Age-Related Changes in Immunological and Physiological Responses Following Pulmonary Challenge

Edmund J Miller 1,2,3, Helena M Linge 1,4,*
PMCID: PMC5486115  PMID: 28629122

Abstract

This review examines the current status of knowledge of sepsis and pneumonia in the elderly population and how the dynamics of the pulmonary challenge affects outcome and consequences. Led by an unprecedented shift in demographics, where a larger proportion of the population will reach an older age, clinical and experimental research shows that aging is associated with certain pulmonary changes, but it is during infectious insult of the lungs, as in the case of pneumonia, that the age-related differences in responsiveness and endurance become obvious and lead to a worse outcome than in the younger population. This review points to the neutrophil, and the endothelium as important players in understanding age-associated changes in responsiveness to infectious challenge of the lung. It also addresses how the immunological set-point influences injury-repair phases, remote organ damage and how intake of drugs may alter the state of responsiveness in the users. Further, it points out the importance of considering age as a factor in inclusion criteria in clinical trials, in vitro/ex vivo experimental designs and overall interpretation of results.

Keywords: aging, pneumonia, remote organ damage, sepsis

1. The Aging Population and Risk of Pulmonary Infections with Severe Consequences

The current life expectancy in the US is 78.8 years [1] and it is estimated that by the year 2030, 20% of the US population will be older than 65 [2]. Aging is a major risk for the development of lung diseases both acute and chronic [3,4,5]. In healthy individuals, the maximum functional ability of the lungs occurs at 20–25 years of age [6]. In following years, the functions undergo progressive debilitation e.g., decreases in static elastic recoil, compliance of the chest wall, and in the strength of respiratory muscles. The effect of age on responsiveness of the lung, in particular, on innate immunity is apparent even in middle age [7]. The changes in pulmonary physiology, pathology, and function, common in older populations, are associated with altered responses and susceptibility to lung infections [8]. Thus, in later life, susceptibility to lung infections increase, and pneumonia occurs in around 25–44 cases per 1000 of elderly individuals [9], and in those >65 years, pneumonia is the major cause of death from infection [10]. In many respects, the reasons for the altered susceptibility remain unclear.

2. Aging and Acute Lung Injury

Understanding age-related changes of the lung and their impact on cardiopulmonary responses during infectious insult for maintenance of homeostasis is of critical importance for developing novel therapeutic strategies for the treatment of the older patient. Acute lung injury (ALI), or acute respiratory distress syndrome (ARDS) as currently defined in humans [11,12], is worldwide a major clinical state affecting approximately 1 in every 1250 individuals annually [13]. Age is a determining factor in the incidence of ARDS affecting 16 per 100,000 person-years in young (15–19 years of age) and 306 per 100,000 person-years in older individuals aged 75–84. Similarly, the associated mortality increases from 24% (at 15–19 years) to 60% (>85 years). Additional studies confirm age as a major indicator of clinical outcome in ALI [14,15], and show that there is a male predominance in the incidence within older individuals [13,16,17,18,19]. Although much effort has been made to develop more appropriate ventilator and fluid management strategies, mortality from ARDS remains high [20,21,22].

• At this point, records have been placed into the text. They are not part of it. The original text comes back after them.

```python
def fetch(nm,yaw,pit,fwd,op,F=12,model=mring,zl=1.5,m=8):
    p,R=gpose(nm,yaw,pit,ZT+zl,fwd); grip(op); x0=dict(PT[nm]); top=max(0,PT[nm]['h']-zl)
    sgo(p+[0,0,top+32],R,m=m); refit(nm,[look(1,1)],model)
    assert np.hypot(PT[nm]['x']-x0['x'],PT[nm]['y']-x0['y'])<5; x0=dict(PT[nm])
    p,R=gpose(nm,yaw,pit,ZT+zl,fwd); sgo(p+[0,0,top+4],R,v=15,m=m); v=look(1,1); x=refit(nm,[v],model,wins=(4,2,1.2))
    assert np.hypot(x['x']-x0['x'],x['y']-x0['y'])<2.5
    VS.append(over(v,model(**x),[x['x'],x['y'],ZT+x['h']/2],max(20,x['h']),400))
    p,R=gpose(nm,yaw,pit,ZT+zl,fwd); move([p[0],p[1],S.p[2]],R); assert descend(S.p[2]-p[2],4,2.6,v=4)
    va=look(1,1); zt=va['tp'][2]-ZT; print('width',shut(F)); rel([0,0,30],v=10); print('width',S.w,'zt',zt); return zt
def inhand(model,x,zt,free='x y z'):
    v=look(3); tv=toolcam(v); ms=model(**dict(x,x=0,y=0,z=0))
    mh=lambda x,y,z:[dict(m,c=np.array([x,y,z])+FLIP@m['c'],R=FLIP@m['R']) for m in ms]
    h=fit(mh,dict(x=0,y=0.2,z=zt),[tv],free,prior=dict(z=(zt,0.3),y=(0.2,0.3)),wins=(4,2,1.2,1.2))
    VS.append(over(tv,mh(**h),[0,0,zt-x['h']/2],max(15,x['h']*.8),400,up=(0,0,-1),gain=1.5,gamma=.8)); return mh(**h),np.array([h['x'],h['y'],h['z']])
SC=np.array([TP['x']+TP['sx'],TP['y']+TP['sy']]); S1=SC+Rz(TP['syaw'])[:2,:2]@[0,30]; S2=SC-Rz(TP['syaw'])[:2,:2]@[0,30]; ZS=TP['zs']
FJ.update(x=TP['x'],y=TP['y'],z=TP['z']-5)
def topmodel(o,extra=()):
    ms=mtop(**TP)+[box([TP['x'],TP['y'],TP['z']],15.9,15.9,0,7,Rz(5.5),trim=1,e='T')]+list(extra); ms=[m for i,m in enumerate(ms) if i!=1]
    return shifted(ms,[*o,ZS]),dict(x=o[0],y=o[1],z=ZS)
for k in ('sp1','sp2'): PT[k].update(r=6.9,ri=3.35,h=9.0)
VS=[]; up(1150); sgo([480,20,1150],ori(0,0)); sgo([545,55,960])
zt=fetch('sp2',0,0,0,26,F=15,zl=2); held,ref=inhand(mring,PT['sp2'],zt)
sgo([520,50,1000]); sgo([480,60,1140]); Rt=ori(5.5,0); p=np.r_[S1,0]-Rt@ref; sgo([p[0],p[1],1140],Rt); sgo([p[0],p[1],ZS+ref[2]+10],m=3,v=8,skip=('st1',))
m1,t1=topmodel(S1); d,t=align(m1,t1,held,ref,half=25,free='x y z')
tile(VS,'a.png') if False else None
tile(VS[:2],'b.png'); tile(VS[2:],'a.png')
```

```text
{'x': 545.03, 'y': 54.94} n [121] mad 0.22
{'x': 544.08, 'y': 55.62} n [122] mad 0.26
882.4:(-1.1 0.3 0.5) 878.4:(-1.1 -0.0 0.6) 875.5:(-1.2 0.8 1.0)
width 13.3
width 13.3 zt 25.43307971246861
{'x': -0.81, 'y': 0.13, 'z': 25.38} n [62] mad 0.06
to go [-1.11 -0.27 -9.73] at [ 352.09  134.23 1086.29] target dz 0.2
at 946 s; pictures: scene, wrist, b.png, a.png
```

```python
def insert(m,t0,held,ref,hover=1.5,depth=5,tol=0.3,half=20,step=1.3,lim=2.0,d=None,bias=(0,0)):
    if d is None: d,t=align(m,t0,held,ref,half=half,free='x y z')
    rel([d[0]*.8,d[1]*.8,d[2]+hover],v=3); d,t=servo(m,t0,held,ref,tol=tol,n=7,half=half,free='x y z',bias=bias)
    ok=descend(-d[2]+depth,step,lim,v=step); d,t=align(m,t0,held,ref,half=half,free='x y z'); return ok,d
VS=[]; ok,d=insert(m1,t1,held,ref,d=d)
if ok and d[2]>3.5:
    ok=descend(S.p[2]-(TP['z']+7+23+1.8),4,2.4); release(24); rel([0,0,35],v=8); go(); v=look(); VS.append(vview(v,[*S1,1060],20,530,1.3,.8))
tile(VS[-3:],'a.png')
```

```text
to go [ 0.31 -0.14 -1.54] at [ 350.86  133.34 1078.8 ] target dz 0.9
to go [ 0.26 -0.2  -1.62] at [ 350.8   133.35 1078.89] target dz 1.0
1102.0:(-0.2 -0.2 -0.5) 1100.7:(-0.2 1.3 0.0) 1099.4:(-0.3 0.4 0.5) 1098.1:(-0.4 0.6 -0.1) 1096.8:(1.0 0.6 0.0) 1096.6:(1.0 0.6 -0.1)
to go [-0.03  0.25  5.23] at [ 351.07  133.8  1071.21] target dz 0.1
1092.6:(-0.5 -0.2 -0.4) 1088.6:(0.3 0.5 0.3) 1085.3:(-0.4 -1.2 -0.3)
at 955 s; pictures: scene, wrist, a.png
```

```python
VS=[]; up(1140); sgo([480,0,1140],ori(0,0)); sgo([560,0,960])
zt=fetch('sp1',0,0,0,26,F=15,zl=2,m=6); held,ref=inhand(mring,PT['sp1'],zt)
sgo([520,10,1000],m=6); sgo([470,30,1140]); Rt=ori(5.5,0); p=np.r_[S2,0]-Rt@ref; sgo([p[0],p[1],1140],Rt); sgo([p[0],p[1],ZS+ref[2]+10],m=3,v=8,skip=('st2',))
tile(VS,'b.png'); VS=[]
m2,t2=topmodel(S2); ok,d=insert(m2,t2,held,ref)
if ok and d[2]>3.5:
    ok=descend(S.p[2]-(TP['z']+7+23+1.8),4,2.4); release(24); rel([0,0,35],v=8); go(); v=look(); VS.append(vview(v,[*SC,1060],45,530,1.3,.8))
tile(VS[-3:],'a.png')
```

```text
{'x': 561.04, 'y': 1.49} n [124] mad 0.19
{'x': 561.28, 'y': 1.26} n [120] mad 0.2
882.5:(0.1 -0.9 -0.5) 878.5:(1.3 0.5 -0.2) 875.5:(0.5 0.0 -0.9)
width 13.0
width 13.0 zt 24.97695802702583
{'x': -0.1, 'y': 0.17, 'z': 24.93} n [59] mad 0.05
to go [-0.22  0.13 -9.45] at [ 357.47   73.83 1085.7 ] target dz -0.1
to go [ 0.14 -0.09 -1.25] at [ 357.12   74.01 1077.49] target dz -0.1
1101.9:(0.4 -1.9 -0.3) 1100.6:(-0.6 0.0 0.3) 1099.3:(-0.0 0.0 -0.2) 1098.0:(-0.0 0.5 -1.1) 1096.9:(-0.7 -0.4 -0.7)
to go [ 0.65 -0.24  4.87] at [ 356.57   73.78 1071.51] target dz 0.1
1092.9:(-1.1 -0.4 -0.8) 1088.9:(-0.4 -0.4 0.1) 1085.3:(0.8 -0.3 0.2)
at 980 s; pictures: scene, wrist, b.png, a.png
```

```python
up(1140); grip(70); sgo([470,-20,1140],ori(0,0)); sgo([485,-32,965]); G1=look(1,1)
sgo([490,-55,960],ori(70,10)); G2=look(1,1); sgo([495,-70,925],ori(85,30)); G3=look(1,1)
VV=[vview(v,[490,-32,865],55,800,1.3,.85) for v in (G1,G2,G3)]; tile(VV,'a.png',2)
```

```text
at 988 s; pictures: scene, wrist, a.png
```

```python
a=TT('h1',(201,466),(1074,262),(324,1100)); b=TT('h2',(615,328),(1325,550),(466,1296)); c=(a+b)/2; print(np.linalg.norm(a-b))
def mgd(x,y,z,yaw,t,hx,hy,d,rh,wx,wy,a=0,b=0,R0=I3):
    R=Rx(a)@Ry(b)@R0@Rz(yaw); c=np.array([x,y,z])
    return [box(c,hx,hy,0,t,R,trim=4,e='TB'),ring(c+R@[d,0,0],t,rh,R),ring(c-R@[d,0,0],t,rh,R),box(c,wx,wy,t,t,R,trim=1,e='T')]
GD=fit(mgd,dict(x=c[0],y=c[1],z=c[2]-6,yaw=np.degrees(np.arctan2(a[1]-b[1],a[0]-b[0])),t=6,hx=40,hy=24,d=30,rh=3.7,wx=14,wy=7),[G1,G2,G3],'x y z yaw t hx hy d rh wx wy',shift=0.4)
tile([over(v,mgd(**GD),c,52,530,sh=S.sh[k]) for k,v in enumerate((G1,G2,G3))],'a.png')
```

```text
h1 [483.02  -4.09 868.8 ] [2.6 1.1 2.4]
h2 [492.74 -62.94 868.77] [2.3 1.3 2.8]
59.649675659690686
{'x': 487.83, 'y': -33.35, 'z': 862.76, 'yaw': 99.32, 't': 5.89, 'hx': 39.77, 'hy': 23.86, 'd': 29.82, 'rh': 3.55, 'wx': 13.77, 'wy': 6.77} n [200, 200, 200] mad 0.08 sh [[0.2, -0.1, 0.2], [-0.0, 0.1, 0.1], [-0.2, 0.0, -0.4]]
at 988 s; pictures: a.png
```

Although, ALI has many etiologies, pneumonia and sepsis are leading causes [22,23,24]. Community-acquired pneumonia (CAP) among elderly individuals is often inflicted by bacterial respiratory infections primarily caused by Gram positive pathogens [25]. Gram-negative and viral pneumonias also contribute to the overall pneumonia-related deaths in the elderly population. Pneumonia has great impact on society and the affected individuals and their families by being a primary cause of morbidity, mortality and socioeconomic cost, resulting in >50,000 deaths in the US alone [26].

3. Gram Positive Bacteria and Pneumonia in the Elderly Population

A common cause of pneumonia is infection by Staphylococcus aureus (S. aureus), especially in elderly patients [27] and a complication associated with mechanical ventilation [28]. Advanced age and pulmonary S. aureus infection have been shown in critically ill patients as prime risk factors in pneumonia and sepsis [29].

While there are numerous strains of S. aureus, expressing a wide variety of exo- and enterotoxins, extracellular enzymes, superantigens etc., with differences in antibiotic resistance, specific host-adapted properties, all strains of S. aureus have cell envelopes containing both lipoteichoic acid (LTA) and peptidoglycan (PGN) [30]. These two molecules themselves can have profound effects on immune function and can lead to multiple organ failure, shock and death. While most hospitalized patients with sepsis, or ALI arising from sepsis, may, due to the use of antibiotics, have few live bacteria in the lungs, they have significant amounts of bacterial components within the airspaces [31,32].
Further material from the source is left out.